Henry Esmond, Old Wykehamist, protagonist of a book by William Makepeace Thackeray, being knighted by Beatrix, with whom he is in love, but fails to marry. Painting by Augustus Leopold Egg, 1857

Winchester College appears in fiction both as a school and as fictional Old Wykehamists, people who had been to the school. At least 50 fictional Old Wykehamists have appeared in novels, sometimes following the stereotype of the dull civil servant, though in fact relatively few real Wykehamists choose that profession. The school is further represented indirectly by the writings of Old Wykehamists on other topics.

The school in fiction

Poetry

Amy Audrey Locke's 1912 In Praise of Winchester offers an anthology of over 100 pages of prose and verse about Winchester College.[1] The poets represented in the book include the Old Wykehamists John Crommelin-Brown, Lord Alfred Douglas, Robert Ensor, A. P. Herbert, George Huddesford, Lionel Johnson, William Lipscomb, Robert Seton-Watson, Thomas Adolphus Trollope, Thomas Warton, and William Whitehead.
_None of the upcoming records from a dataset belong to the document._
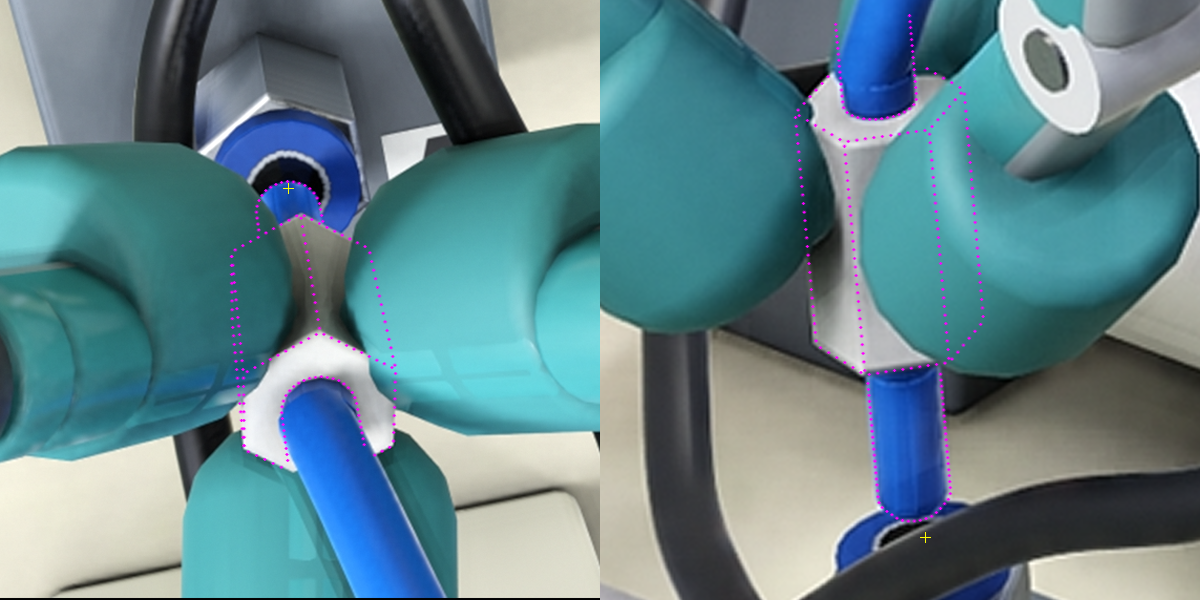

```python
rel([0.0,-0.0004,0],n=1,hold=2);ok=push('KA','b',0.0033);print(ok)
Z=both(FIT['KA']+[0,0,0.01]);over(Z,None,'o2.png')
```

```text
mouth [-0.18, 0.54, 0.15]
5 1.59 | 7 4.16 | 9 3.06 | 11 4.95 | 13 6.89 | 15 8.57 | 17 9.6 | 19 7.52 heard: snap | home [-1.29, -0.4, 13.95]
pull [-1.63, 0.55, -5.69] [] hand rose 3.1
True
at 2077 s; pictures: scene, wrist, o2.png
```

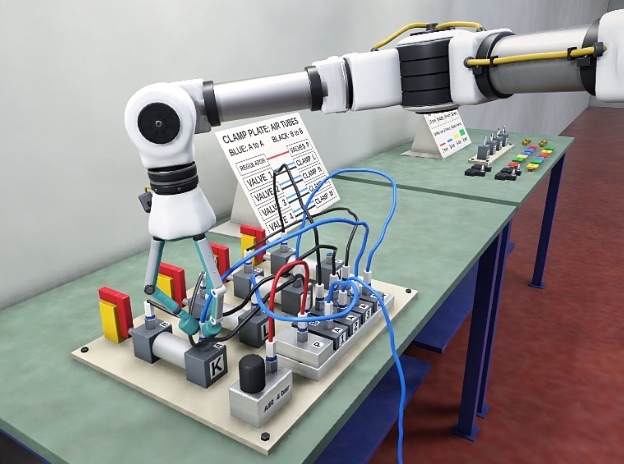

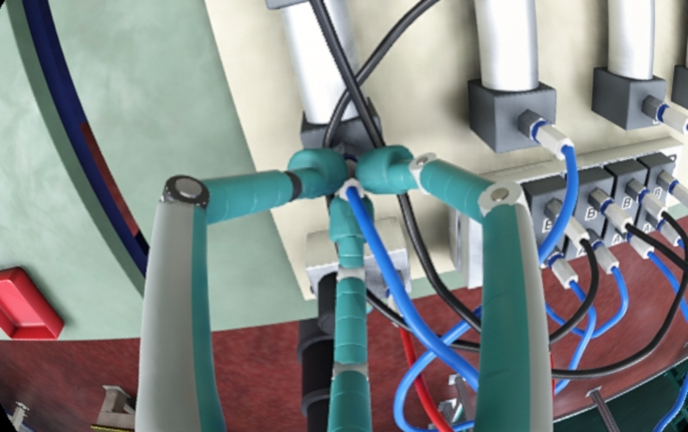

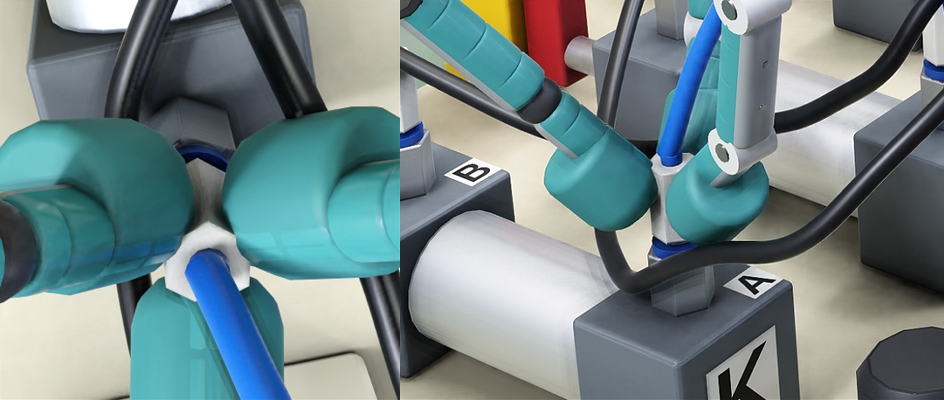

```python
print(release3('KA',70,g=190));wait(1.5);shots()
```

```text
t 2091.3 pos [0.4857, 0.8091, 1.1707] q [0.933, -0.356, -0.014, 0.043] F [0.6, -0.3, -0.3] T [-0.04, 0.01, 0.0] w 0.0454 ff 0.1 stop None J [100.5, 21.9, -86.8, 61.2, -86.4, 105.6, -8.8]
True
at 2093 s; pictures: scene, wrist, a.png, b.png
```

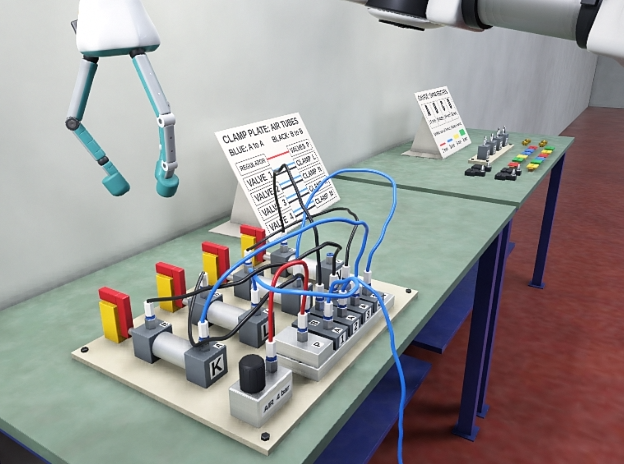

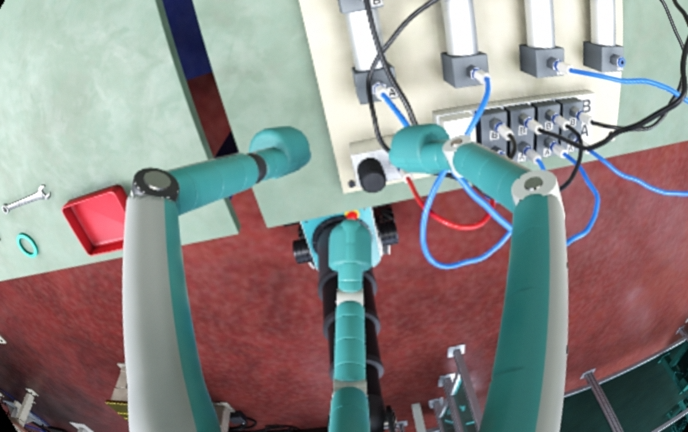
Others in the collection include the biographer and suffragist Lady Laura Ridding, wife of one of the school's headmasters, George Ridding.[1]
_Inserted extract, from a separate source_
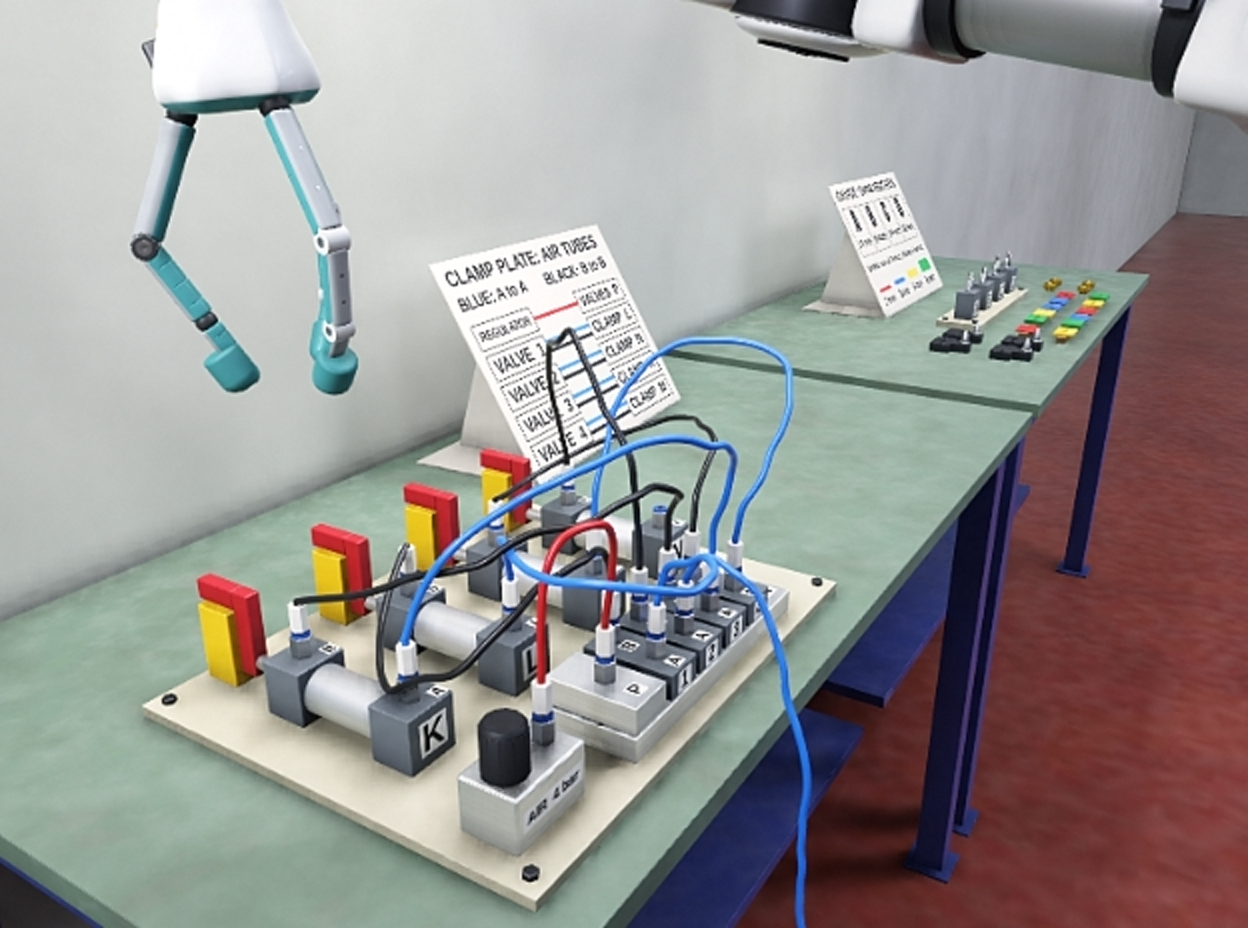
Huddesford edited an anthology of poetry by fellow Old Wykehamists called Wiccamical Chaplet, dedicated to the finance minister Henry Addington.[2][3] Some of the poems are in Latin, including the school song, "Domum", subtitled by Huddesford "Carmen Wiccamicum" ("The Winchester College Song").[4] One of the poems, "On a Threat to Destroy the Tree at Winchester", alludes to "Domum", as indicated in its subtitle, "Round which [tree] the Scholars, on Breaking up [at end of term], sing their celebrated Song, called 'Dulce Domum'."[5] Locke provides a verse translation along with the Latin version, and "A Domum Legend" which gives an alternative version of how the school song came into existence.[6]

Prose

A former headmaster of Winchester College, James Sabben-Clare, comments that the school itself has been "largely spared the full fictional treatment".[7] E. H. Lacon-Watson's 1935 book In the Days of His Youth however portrays the school in the 19th century under the headmastership of George Ridding, "thinly disguised as Dr. Spedding".[7]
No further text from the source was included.